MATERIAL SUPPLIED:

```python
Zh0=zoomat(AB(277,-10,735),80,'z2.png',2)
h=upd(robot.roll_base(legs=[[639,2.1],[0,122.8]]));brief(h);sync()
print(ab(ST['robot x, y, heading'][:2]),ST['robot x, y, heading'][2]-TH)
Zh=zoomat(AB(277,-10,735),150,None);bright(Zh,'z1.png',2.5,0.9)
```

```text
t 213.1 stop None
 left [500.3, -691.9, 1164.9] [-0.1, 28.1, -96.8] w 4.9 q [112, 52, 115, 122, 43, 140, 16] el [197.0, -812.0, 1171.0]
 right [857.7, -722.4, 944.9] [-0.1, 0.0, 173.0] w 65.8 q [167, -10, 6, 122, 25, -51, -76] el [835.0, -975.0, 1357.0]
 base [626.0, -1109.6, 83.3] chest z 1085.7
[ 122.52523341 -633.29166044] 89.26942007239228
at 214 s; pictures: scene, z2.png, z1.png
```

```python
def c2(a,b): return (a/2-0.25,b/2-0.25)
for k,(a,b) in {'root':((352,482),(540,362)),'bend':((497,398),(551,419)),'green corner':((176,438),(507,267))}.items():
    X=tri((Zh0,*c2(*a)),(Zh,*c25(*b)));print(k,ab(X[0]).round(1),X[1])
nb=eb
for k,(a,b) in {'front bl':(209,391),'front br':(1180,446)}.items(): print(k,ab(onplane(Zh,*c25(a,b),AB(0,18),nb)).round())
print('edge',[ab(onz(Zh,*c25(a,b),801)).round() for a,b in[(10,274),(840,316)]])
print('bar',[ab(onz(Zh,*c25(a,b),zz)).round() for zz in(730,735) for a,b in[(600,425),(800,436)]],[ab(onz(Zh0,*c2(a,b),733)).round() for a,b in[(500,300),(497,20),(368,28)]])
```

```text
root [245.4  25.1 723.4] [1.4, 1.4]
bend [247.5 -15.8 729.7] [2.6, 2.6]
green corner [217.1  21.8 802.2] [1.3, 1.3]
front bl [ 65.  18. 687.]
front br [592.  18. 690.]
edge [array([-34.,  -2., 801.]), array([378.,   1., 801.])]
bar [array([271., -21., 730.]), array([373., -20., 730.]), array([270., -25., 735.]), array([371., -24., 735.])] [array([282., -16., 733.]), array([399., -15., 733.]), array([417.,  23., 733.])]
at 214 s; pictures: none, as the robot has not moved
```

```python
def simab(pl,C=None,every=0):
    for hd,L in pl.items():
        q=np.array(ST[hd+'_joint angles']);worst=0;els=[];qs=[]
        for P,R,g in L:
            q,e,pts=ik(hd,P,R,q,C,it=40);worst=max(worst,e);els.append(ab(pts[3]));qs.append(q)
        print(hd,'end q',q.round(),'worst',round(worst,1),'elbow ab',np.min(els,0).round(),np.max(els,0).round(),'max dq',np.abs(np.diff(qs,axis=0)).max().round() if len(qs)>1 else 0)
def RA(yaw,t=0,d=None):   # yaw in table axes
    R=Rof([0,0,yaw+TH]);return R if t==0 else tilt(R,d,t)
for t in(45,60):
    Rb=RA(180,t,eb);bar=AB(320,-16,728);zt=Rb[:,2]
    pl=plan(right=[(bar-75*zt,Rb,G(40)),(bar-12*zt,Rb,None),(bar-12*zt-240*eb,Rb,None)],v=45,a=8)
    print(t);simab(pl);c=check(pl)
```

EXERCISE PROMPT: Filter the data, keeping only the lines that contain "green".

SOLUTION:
for k,(a,b) in {'root':((352,482),(540,362)),'bend':((497,398),(551,419)),'green corner':((176,438),(507,267))}.items():
green corner [217.1  21.8 802.2] [1.3, 1.3]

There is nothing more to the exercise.